"Millénium" : la suite de l'ouvrage à succès fait polémique en Suède

La stratégie de communication de la maison d'édition de ce quatrième tome, qui doit sortir jeudi, émeut des proches du créateur de la saga Stieg Larsson, mort en 2004. 

David Lagercrantz, qui a écrit le quatrième tome de \"Millénium\", s\'exprime devant la presse, le mercredi 26 août 2015, à Stockholm (Suède). 
David Lagercrantz, qui a écrit le quatrième tome de "Millénium", s'exprime devant la presse, le mercredi 26 août 2015, à Stockholm (Suède).  (FREDRIK SANDBERG/ SIPA)

Le polar venu du Nord fait un retour sulfureux. La sortie du quatrième tome de Millénium, prévue jeudi 27 août, fait polémique en Suède, onze ans après la mort de Stieg Larsson, le créateur de la saga à succès - plus de 80 millions d'ouvrages ont été vendus dans plus de 50 pays. Intitulée Ce qui ne nous tue pas, ce nouveau livre a été rédigé par David Lagercrantz, célèbre pour avoir écrit l'autobiographie du footballeur suédois Zlatan Ibrahimovic.

Dans ce quatrième tome de 500 pages, il redonne vie à Lisbeth Salander, la jeune hackeuse suédoise, et le journaliste Mikael Blomkvist, qui travaille pour la revue Millénium. Mais certains accusent la maison d'édition Norstedts, les héritiers et l'auteur qui a repris le flambeau, de transformer l'œuvre en une opération commerciale juteuse. 

Des proches de l'auteur d'origine dénoncent un "pillage d'une tombe"

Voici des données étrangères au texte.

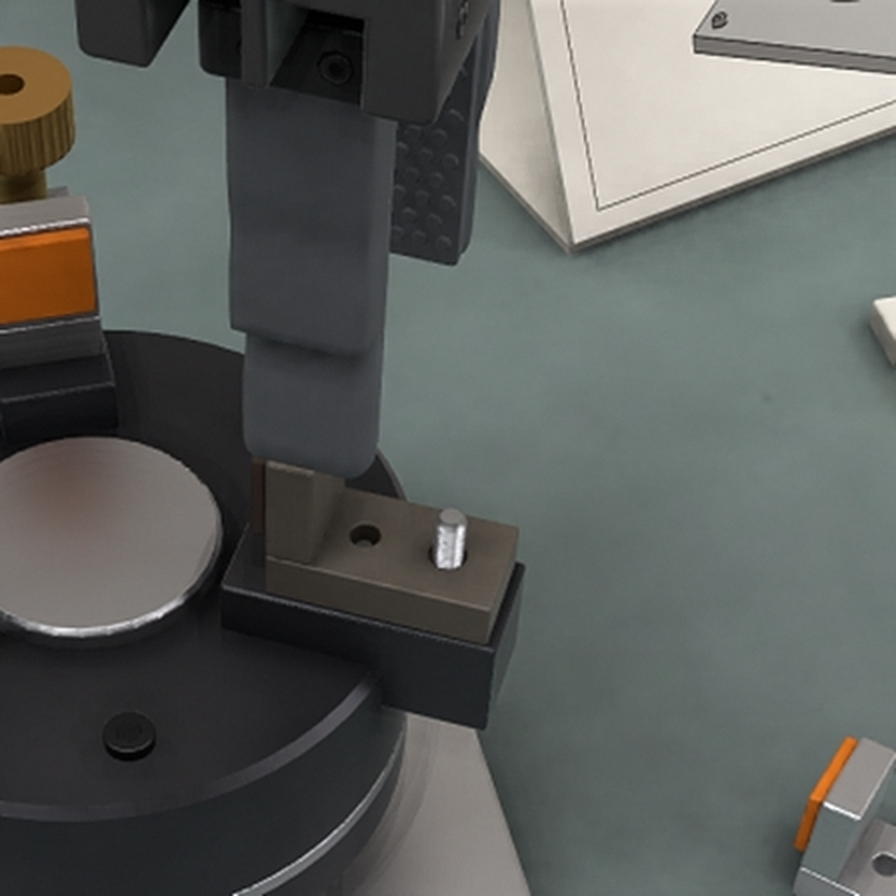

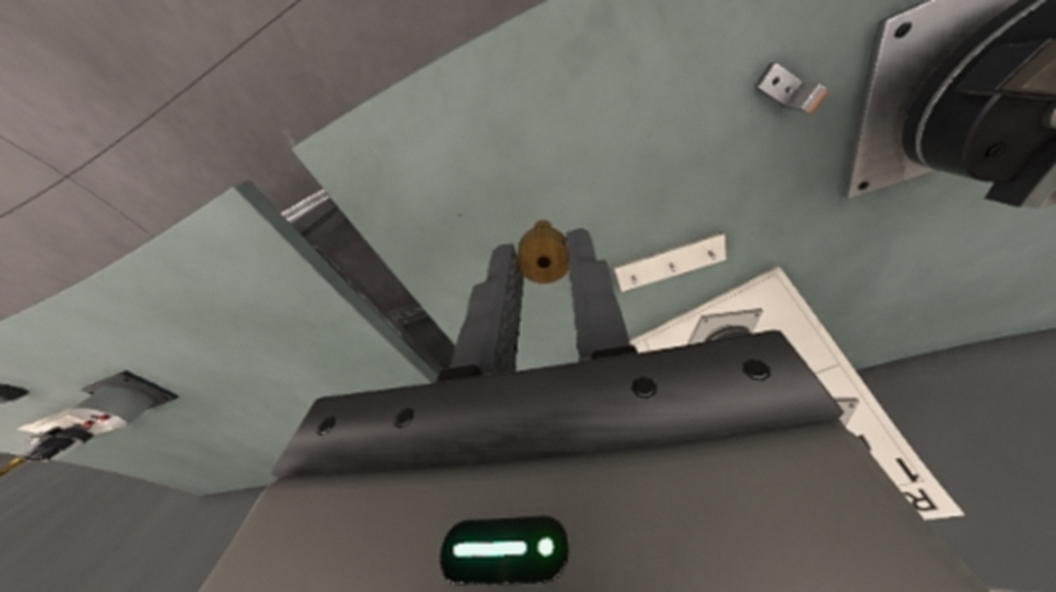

Eva Gabrielsson, compagne de Stieg Larsson pendant trente-deux ans, a été la première à dénoncer la stratégie de la maison d'édition. Elle a été écartée de la liste des héritiers à la mort de son compagnon en 2004 car ils n'étaient pas mariés. "Personne ne peut porter atteinte ainsi à l’œuvre d’un autre. Peu importe si les lecteurs en redemandent. Stieg est mort. Et si David Lagercrantz est si doué, pourquoi n’écrit-il pas ses propres romans ?", a-t-elle lancé le 16 août dans les colonnes du journal suédois Svenska Dagbladet, citée par La Croix

Et elle n'est pas la seule à s'émouvoir de cette situation. Des amis d'enfance de Stieg Larsson sont allés jusqu'à évoquer "le pillage d'une tombe" dans le quotidien danois Dagens Nyheter, rapporte Europe 1. Ils craignent que le quatrième tome dénature la trilogie mondialement connue. 

Une sortie sous haute surveillance

La maison d'édition exerce un contrôle total sur la publication du quatrième tome. Des journalistes se sont ainsi agacés de ne pas avoir pu lire l'ouvrage tant attendu avant sa sortie. Le quotidien de référence danois Politiken a même annoncé, mardi 25 août, qu'il ne publierait aucun article sur la suite de la trilogie. 

L'auteur comprend ce boycott et reconnaît que la situation est "absurde""Je suis du côté des journalistes là-dessus. J'ai moi-même un passé de reporter et je suis habitué à être de votre côté de la barrière. Je serais moi-même bien emmerdé pour savoir si j'aurais accepté ces conditions-là", confie-t-il dans un quotidien régional, cité par Europe 1

La prudence de l'auteur et de la maison d'édition frôle même la paranoïa. L'ouvrage a ainsi été rédigé sur un ordinateur dépourvu de connexion internet pour éviter tout piratage. Une anecdote qui fait étrangement écho à l'univers de la trilogie. Sans compter qu'aucun entretien avec David Lagercrantz ne sera publié dans la presse avant la sortie de son livre.